M. Lucas, C. Löbbert: "Ice Ice Baby"

Eintagsfliegen in der Erinnerung

Der Popsänger Lou Bega ("Mambo No. 5") in der Fernsehshow "Wetten, daß...", 1999.
Landete mit Mambo No.5 einen Riesenhit: der Popsänger Lou Bega © picture alliance / dpa / Katja Lenz
Von Gesa Ufer · 30.10.2015
Vom grässlich kurzen Ruhm musikalischer Eintagsfliegen erzählt das Buch "Ice Ice Baby – One-Hit Wonders 1995-2015" von Autor Marcus Lucas und Illustratorin Carolin Löbbert. Das hätte eigentlich interessant werden können.
Von Carl Perkins' "Blue Suede Shoes" über Opus' "Live Is Life" bis zum "Gangnam Style" von PSY: One-Hit-Wonders markieren den Höhepunkt einer Karriere – und zugleich auch schon ihr Ende. Hinter vielen großen Hits stecken Geschichten, die sind so tragisch, grotesk oder rührend, dass sich ganze Romane daraus stricken ließen. 80 solcher Geschichten stellen der Journalist Marcus Lucas und die Illustratorin Carolin Löbbert in ihrem Buch "Ice Ice Baby – One Hit Wonders 1995-2015" vor.

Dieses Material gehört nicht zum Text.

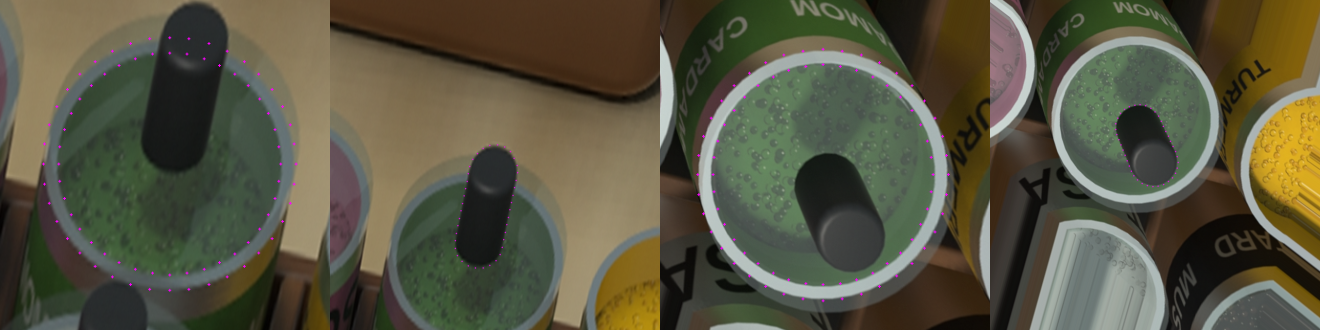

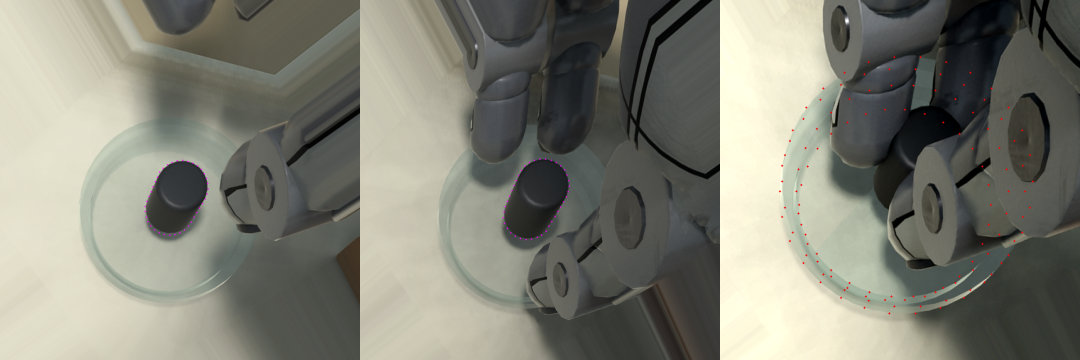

Quälende Ohrwürmer, die man lieber für immer vergessen hätte
Chronologisch erzählt und getextet auf Deutsch und Englisch, graben die Beiden mit ihren Portraits auf jeweils einer Doppelseite längst vergessene Perlen aus. Aber auch quälende Ohrwürmer, an die man lieber nie wieder erinnert worden wäre. "I'm a Barbie Girl" zum Beispiel oder den "Mambo No. 5". Dabei erzählen Carolin Löbberts Zeichnungen mit nur wenigen Strichen viel vom kurzen Ruhm.

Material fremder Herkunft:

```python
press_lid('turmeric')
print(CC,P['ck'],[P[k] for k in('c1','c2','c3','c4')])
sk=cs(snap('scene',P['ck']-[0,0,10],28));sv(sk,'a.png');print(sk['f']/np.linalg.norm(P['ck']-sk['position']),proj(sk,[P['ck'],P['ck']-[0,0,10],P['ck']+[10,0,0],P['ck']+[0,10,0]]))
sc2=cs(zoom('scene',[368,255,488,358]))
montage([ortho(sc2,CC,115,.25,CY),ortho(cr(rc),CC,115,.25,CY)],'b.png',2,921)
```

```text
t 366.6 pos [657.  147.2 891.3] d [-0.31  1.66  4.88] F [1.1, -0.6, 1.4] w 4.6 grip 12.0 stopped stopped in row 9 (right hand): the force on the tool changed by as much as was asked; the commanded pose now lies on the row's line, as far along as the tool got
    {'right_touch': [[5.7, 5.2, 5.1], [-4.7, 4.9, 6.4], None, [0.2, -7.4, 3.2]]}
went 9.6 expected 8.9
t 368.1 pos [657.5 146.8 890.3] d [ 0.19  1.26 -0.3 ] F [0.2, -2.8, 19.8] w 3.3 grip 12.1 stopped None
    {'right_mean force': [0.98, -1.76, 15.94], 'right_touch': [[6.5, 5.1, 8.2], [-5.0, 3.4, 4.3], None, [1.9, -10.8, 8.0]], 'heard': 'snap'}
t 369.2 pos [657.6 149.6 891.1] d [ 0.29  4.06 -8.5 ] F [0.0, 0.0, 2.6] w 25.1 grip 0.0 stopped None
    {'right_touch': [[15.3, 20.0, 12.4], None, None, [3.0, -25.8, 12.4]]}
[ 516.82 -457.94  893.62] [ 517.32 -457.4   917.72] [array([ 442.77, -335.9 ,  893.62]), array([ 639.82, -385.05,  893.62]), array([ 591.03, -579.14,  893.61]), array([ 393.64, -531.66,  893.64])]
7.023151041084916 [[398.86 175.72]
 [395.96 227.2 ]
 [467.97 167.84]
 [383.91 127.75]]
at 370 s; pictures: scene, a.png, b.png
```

Da sind die zu großen Posen vor kitschigem Hintergrund, umnebelte Blicke und grenzdebiles Lachen, da sind die schmierigen Haartollen der 50er, die psychedelischen Muster der 60er und jede Menge anderer oft auch zeitloser Geschmacklosigkeiten. Und manchmal scheint sich bereits die Frage anzudeuten, was von all dem Glanz und Glamour wohl übrig bleiben mag. Die Texte bleiben die Antwort oft schuldig. Dafür sind sie zu kurz angelegt und können die Schicksale nur anreißen. Aber immerhin machen Sie Lust, auf eigene Faust tiefer zu recherchieren. Dabei hilft auch ein im Buch angegebener eigener Blog mit Videos und weitergehenden Informationen und eine eigene You-Tube-Playlist.

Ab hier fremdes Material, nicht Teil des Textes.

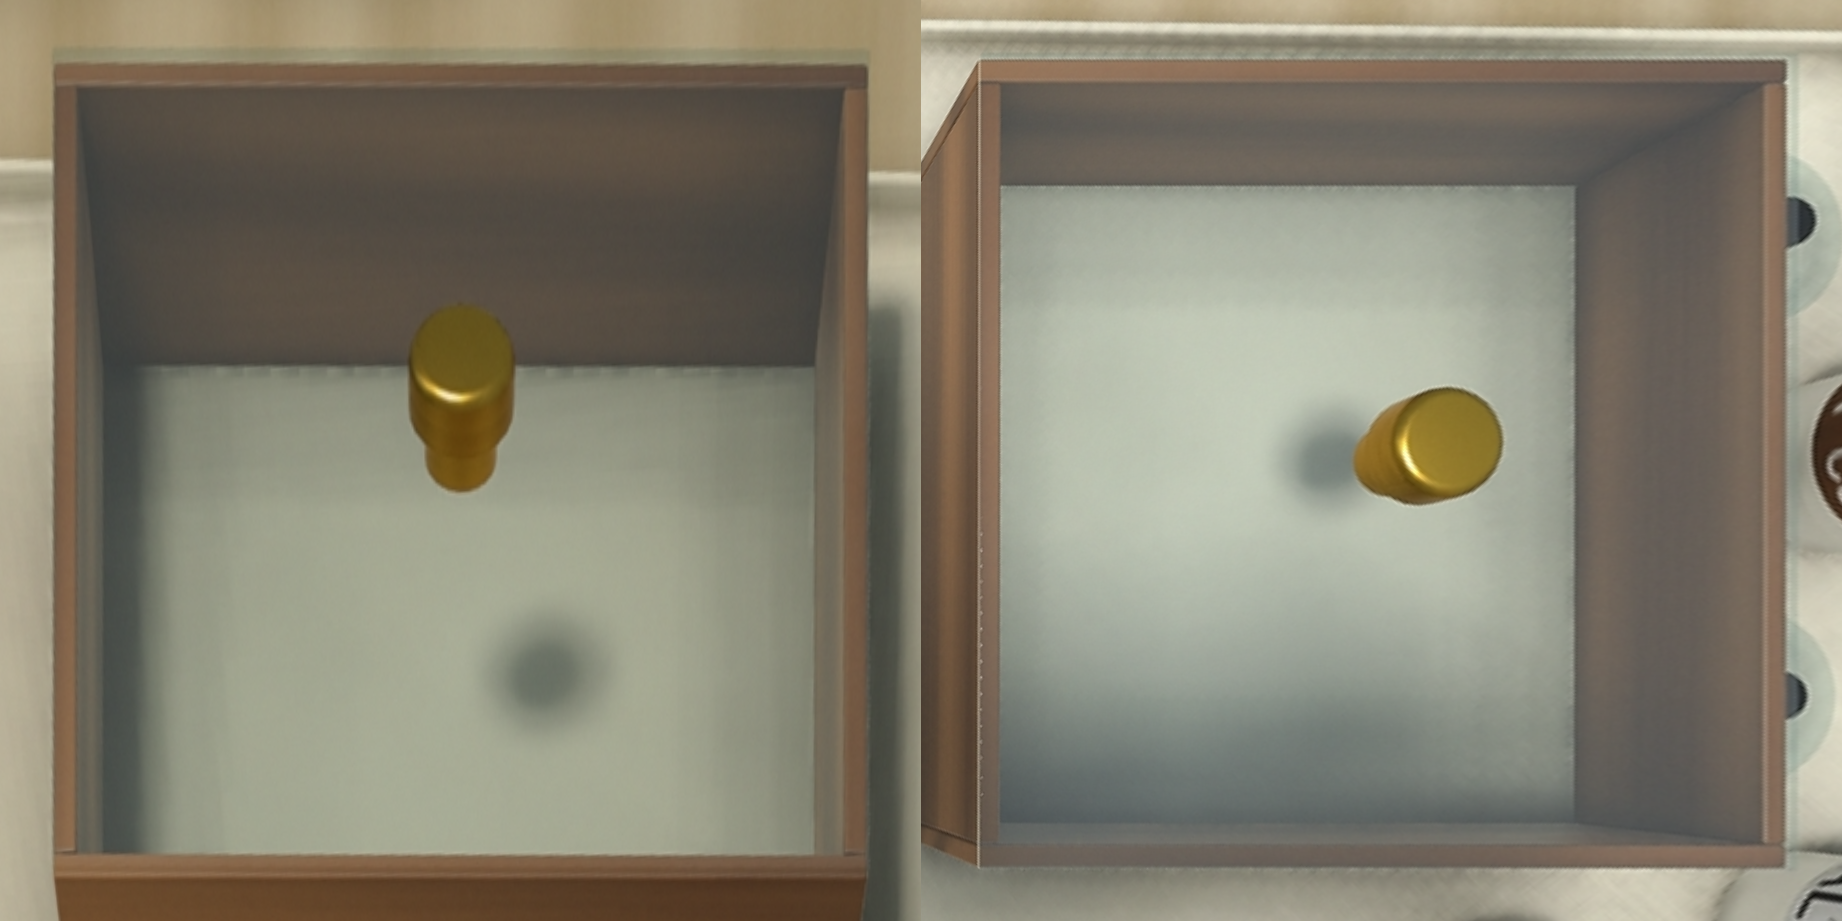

Auswahl oft nicht nachvollziehbar
Echtes Manko der Sammlung: Die Auswahl ist in vielen Fällen nicht nachzuvollziehen. Denn auch wenn die Autoren angeben, der internationale Blick auf die Künstler sei entscheidend gewesen, so haben es Musiker wie Serge Gainsbourg, Screamin' Jay Hawkins oder Bobby McFerrin wahrhaftig nicht verdient, zwischen den zahlreichen echten Eintagsfliegen eingereiht zu werden. Selbst Nena mag man allerlei vorwerfen, ein One-Hit-Wonder ist sie nicht. Und so bleibt am Ende der Eindruck, ein in erster Linie hoch dekoratives Coffee-Table-Buch in den Händen zu halten, das zwar knackige kurze Geschichten über Ruhm und Niederlagen erzählt, möglicherweise aber selbst nur ein auf Effekt konzipiertes One-Hit-Wonder zu sein scheint.